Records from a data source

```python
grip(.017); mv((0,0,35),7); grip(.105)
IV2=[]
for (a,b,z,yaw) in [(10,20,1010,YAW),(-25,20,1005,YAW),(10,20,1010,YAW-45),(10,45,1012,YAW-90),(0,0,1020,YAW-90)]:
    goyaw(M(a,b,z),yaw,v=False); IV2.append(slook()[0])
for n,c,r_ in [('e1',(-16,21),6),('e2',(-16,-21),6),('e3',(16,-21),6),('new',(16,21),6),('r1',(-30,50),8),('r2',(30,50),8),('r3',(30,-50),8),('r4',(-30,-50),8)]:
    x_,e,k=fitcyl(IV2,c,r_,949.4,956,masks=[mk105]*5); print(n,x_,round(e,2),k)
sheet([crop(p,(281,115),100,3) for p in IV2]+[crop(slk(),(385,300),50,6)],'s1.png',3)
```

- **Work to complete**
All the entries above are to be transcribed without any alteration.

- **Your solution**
```python
grip(.017); mv((0,0,35),7); grip(.105)
IV2=[]
for (a,b,z,yaw) in [(10,20,1010,YAW),(-25,20,1005,YAW),(10,20,1010,YAW-45),(10,45,1012,YAW-90),(0,0,1020,YAW-90)]:
    goyaw(M(a,b,z),yaw,v=False); IV2.append(slook()[0])
for n,c,r_ in [('e1',(-16,21),6),('e2',(-16,-21),6),('e3',(16,-21),6),('new',(16,21),6),('r1',(-30,50),8),('r2',(30,50),8),('r3',(30,-50),8),('r4',(-30,-50),8)]:
    x_,e,k=fitcyl(IV2,c,r_,949.4,956,masks=[mk105]*5); print(n,x_,round(e,2),k)
sheet([crop(p,(281,115),100,3) for p in IV2]+[crop(slk(),(385,300),50,6)],'s1.png',3)
```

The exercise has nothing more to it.